FIG. 17 is a circuit diagram of another pixel driving circuit according to embodiments of the present disclosure. Referring to FIG. 17 , the reset voltage terminal Vref electrically connected to the first terminal of the first reset module 12 is the first reset voltage terminal Vref1. The reset voltage terminal Vref electrically connected to the first terminal of the second reset module 16 is the second reset voltage terminal Vref2. The closer the voltage of the control terminal of driving transistor 15 is to VDATA−|Vth| after the data write stage by supplying a higher reset voltage signal to the control terminal of the driving transistor 15, the faster the threshold of the control terminal of the driving transistor 15 is captured. When applied in the high-frequency display or low-brightness (or low-grayscale) display, the shorter the threshold capture time of the control terminal of the driving transistor 15 is, the faster the threshold of the control terminal of the driving transistor 15 is captured. Thus, the threshold can be captured more accurately so as to reduce the display non-uniformity. In the meanwhile, when the first electrode of the light-emitting element 11 is reset, with a lower reset voltage signal supplied to the first electrode of the light-emitting element 11, undesired light emission of the light-emitting element 11 can be alleviated, and the display effect in the case of a low grayscale can be improved.

Embodiments of the present disclosure further provide a display device. FIG. 18 is a diagram illustrating the structure of a display device according to embodiments of the present disclosure.
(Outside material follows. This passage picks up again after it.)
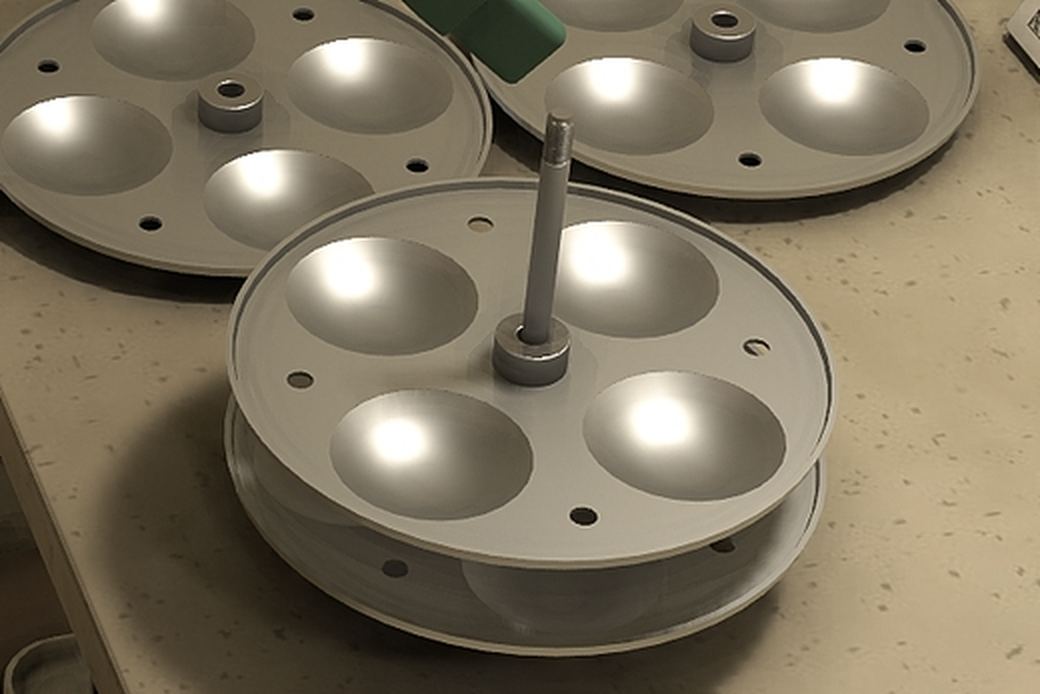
Referring to FIG. 18 , the display device includes any one of the display panels provided by embodiments of the present disclosure. The display device may be, for example, a mobile phone, a tablet computer, a vehicle-mounted display device, and a smart wearable device.

It is to be noted that the above are only preferred embodiments of the present disclosure and technical principles used therein. It is to be understood by those skilled in the art that the present disclosure is not limited to the embodiments described herein. Those skilled in the art can make various apparent modifications, adaptations, combinations and substitutions without departing from the scope of the present disclosure. Therefore, while the present disclosure has been described in detail through the preceding embodiments, the present disclosure is not limited to the preceding embodiments and may include more other equivalent embodiments without departing from the concept of the present disclosure. The scope of the present disclosure is determined by the scope of the appended claims.

Claims

What is claimed is:

1. A display panel, comprising a pixel driving circuit and a reset control circuit, wherein the pixel driving circuit comprises a light-emitting element, a first reset module, a first control module, a data write module, a driving transistor, a second reset module, and a second control module, wherein the first reset module comprises a first transistor, the first control module comprises a second transistor, the data write module comprises a third transistor, the second reset module comprises a fifth transistor, and the second control module comprises a sixth transistor, and wherein a control terminal of the first reset module is electrically connected to an output terminal of the reset control circuit, a first terminal of the first reset module is electrically connected to a reset voltage terminal, a second terminal of the first reset module is electrically connected to a first electrode of the light-emitting element, a second electrode of the light-emitting element is electrically connected to a first constant voltage terminal, a control terminal of the second reset module is electrically connected to a first scan signal terminal, a first terminal of the second reset module is electrically connected to the reset voltage terminal, a second terminal of the second reset module is electrically connected to a gate of the driving transistor, a control terminal of the data write module is electrically connected to a second scan signal terminal, a first terminal of the data write module is electrically connected to a data signal terminal, a second terminal of the data write module is electrically connected to a first electrode of the driving transistor, a control terminal of the first control module is electrically connected to a light emission signal terminal, a first terminal of the first control module is electrically connected to a second constant voltage terminal, a second terminal of the first control module is electrically connected to the first electrode of the driving transistor, a control terminal of the second control module is electrically connected to the light emission signal terminal, a first terminal of the second control module is electrically connected to a second electrode of the driving transistor, and a second terminal of the second control module is electrically connected to the first electrode of the light-emitting element;

wherein in an initial reset stage of the pixel driving circuit, the reset control circuit is configured to control the first reset module to be turned on and apply a reset voltage of the reset voltage terminal to the first electrode of the light-emitting element, and the first scan signal terminal is configured to control the second reset module to be turned on and apply the reset voltage to the gate of the driving transistor;

wherein in a data write stage of the pixel driving circuit, the reset control circuit is configured to control the first reset module to be turned on and apply the reset voltage to the first electrode of the light-emitting element, and the second scan signal terminal is configured to control the data write module to be turned on and write a data signal of the data signal terminal to the gate of the driving transistor;

wherein the reset control circuit comprises a first reset control module and a second reset control module, a first terminal of the first reset control module is electrically connected to a first voltage signal terminal, and a second terminal of the first reset control module is electrically connected to the output terminal of the reset control circuit to control the first reset module to be turned on, a first terminal of the second reset control module is electrically connected to a second voltage signal terminal, and a second terminal of the second reset control module is electrically connected to the output terminal of the reset control circuit to control the first reset module to be turned off; and

wherein the first reset control module comprises a first switch transistor and a second switch transistor, or comprises a second resistor, and the second reset control module comprises a first resistor or a third switch transistor.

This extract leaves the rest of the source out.